Precedence for Nested AGENTS.md: A Merge Design for Many Projects in One Workspace
Put several projects in one workspace, each with its own AGENTS.md, and which instruction the agent follows turns ambiguous. Root and per-project rules quietly collide; one wins, or both blend. Taking 'closer is stronger' as the base rule, this designs a merge that distinguishes overriding from appending, with working Python and field notes.
Keep several projects in one workspace and a day comes when the agent's behavior turns suddenly unreadable. The root AGENTS.md says "commit messages in English," yet one project keeps writing them in Japanese. Look closer and that project has its own AGENTS.md, carrying a different instruction.
Nested instruction files are a natural idea in themselves: shared promises at the root of the workspace, project-specific promises inside each. The trouble is that when the two collide, "which one wins" is defined nowhere. The agent interprets the unwritten precedence loosely, anew each time.

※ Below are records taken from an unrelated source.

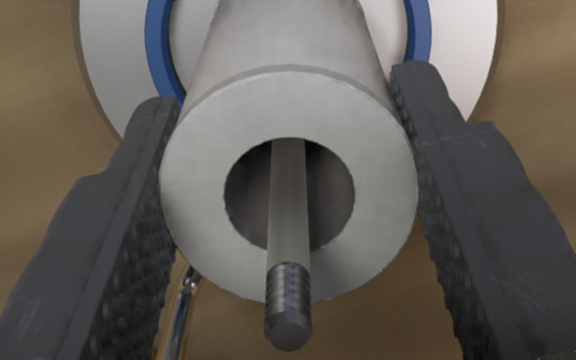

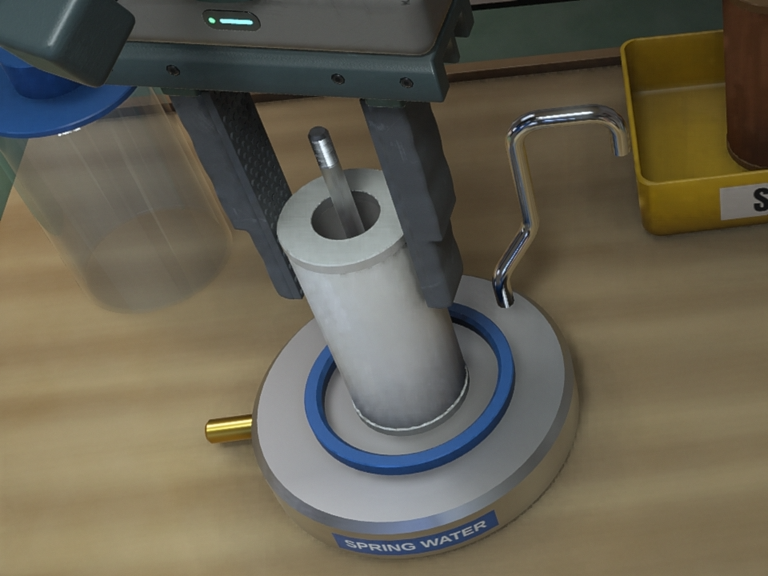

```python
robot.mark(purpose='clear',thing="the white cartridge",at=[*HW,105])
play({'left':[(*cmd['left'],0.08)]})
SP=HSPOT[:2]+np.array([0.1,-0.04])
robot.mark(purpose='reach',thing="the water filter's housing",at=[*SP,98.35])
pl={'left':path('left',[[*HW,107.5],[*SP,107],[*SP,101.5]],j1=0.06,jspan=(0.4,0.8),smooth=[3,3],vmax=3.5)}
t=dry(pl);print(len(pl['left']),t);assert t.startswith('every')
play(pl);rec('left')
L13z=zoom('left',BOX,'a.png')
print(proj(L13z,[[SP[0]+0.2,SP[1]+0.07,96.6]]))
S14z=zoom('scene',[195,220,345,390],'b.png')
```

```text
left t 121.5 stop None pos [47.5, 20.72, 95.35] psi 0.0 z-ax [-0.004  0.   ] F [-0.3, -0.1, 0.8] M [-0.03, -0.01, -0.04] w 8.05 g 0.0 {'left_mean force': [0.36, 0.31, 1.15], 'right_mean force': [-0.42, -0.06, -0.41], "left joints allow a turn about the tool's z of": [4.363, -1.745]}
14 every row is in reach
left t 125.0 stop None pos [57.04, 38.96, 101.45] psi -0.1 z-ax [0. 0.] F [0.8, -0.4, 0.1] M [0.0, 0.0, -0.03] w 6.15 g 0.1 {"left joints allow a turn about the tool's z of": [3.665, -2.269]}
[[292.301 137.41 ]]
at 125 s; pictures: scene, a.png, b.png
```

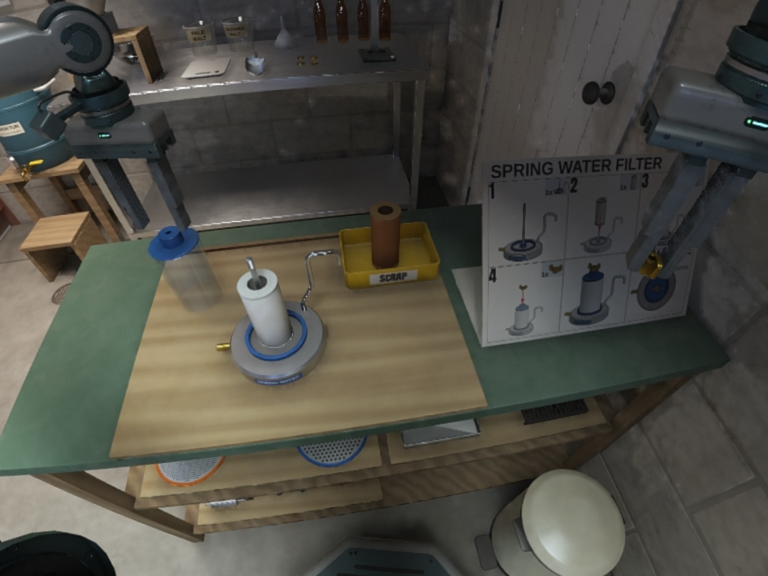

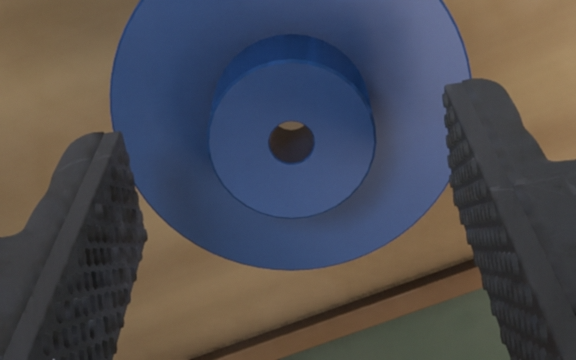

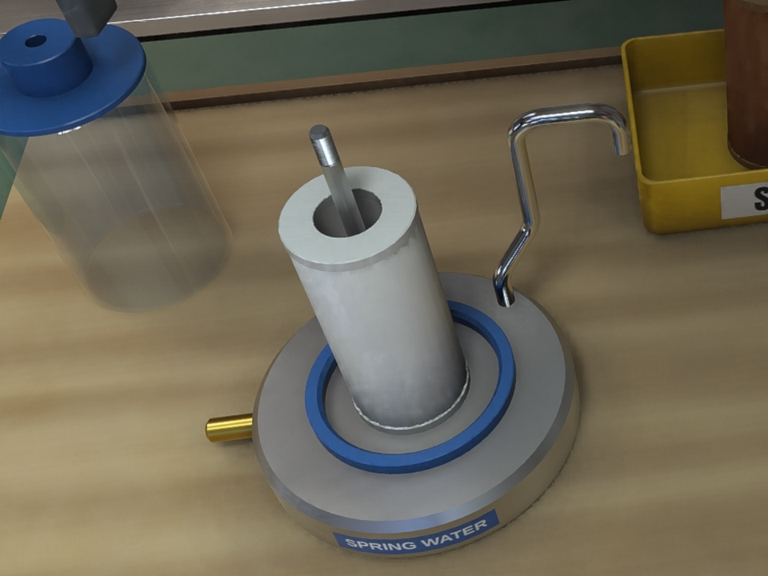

What this designs is the merge rule that removes that "loosely." Several AGENTS.md files, bound into one in a fixed order, by a fixed method.
What happens with several AGENTS.md in one workspace
First, look concretely at where the ambiguity comes from.
I keep Dolice Labs' several sites bound into one workspace myself. The root holds promises shared by all sites — "Japanese in polite form," "no bare URLs" — while each site's folder holds that site's specifics: category names, build steps.
Three patterns emerge here. Only the shared rule takes effect and the specific one is ignored. Only the specific rule takes effect and the shared one falls away. Or the two blend halfway into a result matching neither. Which one happens shifts with how the agent reads it at that moment. Nothing is worse than a bug that won't reproduce.
Make "closer is stronger" the base rule
To cut this ambiguity, place one clear principle. The AGENTS.md closer to the file being edited has the stronger instruction. That's all.
workspace/├── AGENTS.md ← weak (shared rules for everything)├── claudelab/│ ├── AGENTS.md ← medium (shared within this site)│ └── articles/│ └── AGENTS.md ← strong (specific to this area)└── rorklab/ └── AGENTS.md
Level
Role
Priority
Workspace root
Promises shared by all projects
Low (foundation)
Project root
Specifics shared within the project
Medium
Subfolder
Rules specific to that area
High (final say)
Just sharing the single sentence "closer is stronger" makes "which instruction finally takes effect when editing this file" uniquely determined. Ambiguity is born from the absence of a rule. Even one line, once written down, dissolves it.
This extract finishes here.